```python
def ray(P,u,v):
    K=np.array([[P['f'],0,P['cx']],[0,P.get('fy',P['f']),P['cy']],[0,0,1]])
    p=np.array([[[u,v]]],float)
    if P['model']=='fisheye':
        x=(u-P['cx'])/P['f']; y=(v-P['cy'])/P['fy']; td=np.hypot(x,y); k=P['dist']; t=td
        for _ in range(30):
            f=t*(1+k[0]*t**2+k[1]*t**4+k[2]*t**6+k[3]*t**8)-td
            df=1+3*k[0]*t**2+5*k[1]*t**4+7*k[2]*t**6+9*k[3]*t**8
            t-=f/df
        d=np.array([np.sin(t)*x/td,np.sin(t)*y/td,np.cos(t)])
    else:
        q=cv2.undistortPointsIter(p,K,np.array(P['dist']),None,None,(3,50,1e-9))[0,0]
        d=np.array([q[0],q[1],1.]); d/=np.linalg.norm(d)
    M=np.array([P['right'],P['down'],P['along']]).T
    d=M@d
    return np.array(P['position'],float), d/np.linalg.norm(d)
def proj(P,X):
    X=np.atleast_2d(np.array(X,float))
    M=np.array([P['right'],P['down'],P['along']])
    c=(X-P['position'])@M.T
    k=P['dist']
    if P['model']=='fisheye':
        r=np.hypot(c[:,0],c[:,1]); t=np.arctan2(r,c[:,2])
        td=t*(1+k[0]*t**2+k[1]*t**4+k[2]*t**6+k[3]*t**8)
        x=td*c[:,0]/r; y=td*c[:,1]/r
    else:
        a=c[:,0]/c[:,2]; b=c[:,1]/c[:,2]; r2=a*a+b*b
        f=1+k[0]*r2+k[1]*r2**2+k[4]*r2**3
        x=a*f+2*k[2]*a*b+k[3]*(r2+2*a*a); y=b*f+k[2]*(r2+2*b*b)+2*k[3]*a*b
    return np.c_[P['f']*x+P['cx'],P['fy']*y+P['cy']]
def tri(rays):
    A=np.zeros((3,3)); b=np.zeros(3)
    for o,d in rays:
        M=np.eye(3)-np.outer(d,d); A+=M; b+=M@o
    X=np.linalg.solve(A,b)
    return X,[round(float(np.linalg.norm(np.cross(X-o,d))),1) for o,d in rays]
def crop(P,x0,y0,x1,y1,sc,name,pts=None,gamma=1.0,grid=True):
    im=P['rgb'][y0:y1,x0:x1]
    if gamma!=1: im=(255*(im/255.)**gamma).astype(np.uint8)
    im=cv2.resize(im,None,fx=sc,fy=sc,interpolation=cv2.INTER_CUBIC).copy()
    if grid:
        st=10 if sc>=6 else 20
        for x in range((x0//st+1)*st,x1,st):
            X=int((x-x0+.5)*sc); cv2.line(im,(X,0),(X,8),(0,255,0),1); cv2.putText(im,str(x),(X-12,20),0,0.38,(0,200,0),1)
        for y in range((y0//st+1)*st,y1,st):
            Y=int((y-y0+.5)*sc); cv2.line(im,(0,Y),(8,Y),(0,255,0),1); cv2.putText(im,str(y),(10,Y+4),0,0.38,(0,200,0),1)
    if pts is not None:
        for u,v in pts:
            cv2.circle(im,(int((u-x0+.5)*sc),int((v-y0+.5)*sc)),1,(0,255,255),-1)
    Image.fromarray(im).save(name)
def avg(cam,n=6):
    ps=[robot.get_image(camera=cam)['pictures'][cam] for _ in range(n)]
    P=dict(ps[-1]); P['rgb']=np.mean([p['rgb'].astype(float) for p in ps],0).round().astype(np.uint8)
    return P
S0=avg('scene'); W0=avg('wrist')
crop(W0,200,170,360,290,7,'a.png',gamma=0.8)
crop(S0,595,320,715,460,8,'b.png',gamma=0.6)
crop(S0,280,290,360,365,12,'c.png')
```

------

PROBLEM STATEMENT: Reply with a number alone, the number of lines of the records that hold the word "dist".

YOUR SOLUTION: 3